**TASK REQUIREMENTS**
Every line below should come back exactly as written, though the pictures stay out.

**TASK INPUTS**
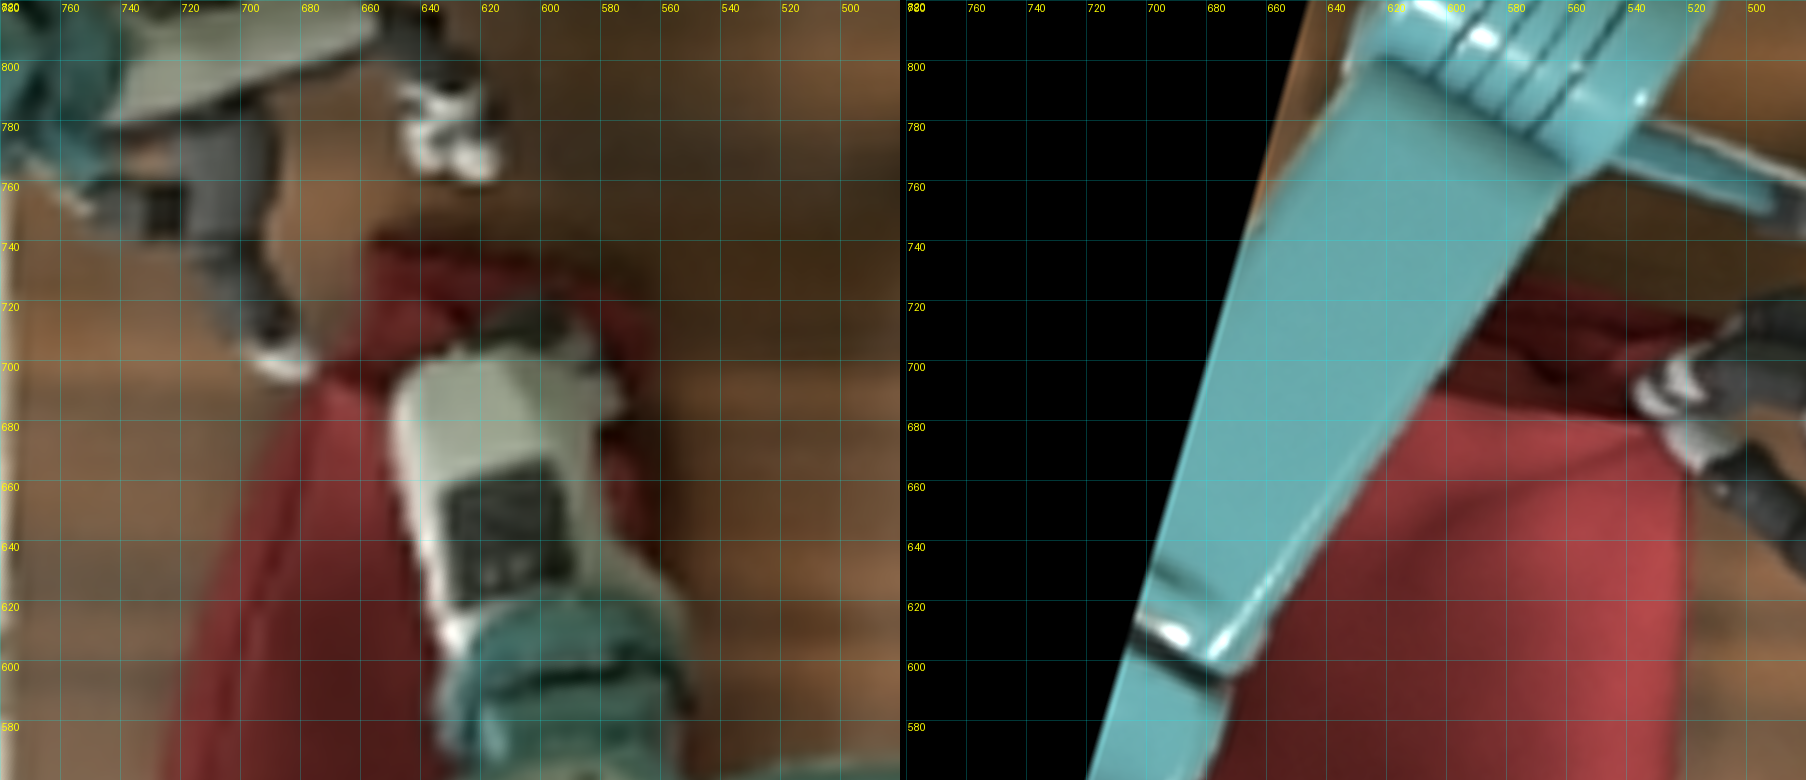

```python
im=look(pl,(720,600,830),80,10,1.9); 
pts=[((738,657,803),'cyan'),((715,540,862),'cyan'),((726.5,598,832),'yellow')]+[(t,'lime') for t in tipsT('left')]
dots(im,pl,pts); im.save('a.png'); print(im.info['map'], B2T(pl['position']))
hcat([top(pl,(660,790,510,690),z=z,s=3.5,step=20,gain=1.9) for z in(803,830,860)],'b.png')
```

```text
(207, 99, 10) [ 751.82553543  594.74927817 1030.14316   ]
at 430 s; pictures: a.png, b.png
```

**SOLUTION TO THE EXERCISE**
```python
im=look(pl,(720,600,830),80,10,1.9); 
pts=[((738,657,803),'cyan'),((715,540,862),'cyan'),((726.5,598,832),'yellow')]+[(t,'lime') for t in tipsT('left')]
dots(im,pl,pts); im.save('a.png'); print(im.info['map'], B2T(pl['position']))
hcat([top(pl,(660,790,510,690),z=z,s=3.5,step=20,gain=1.9) for z in(803,830,860)],'b.png')
```

```text
(207, 99, 10) [ 751.82553543  594.74927817 1030.14316   ]
at 430 s; pictures: a.png, b.png
```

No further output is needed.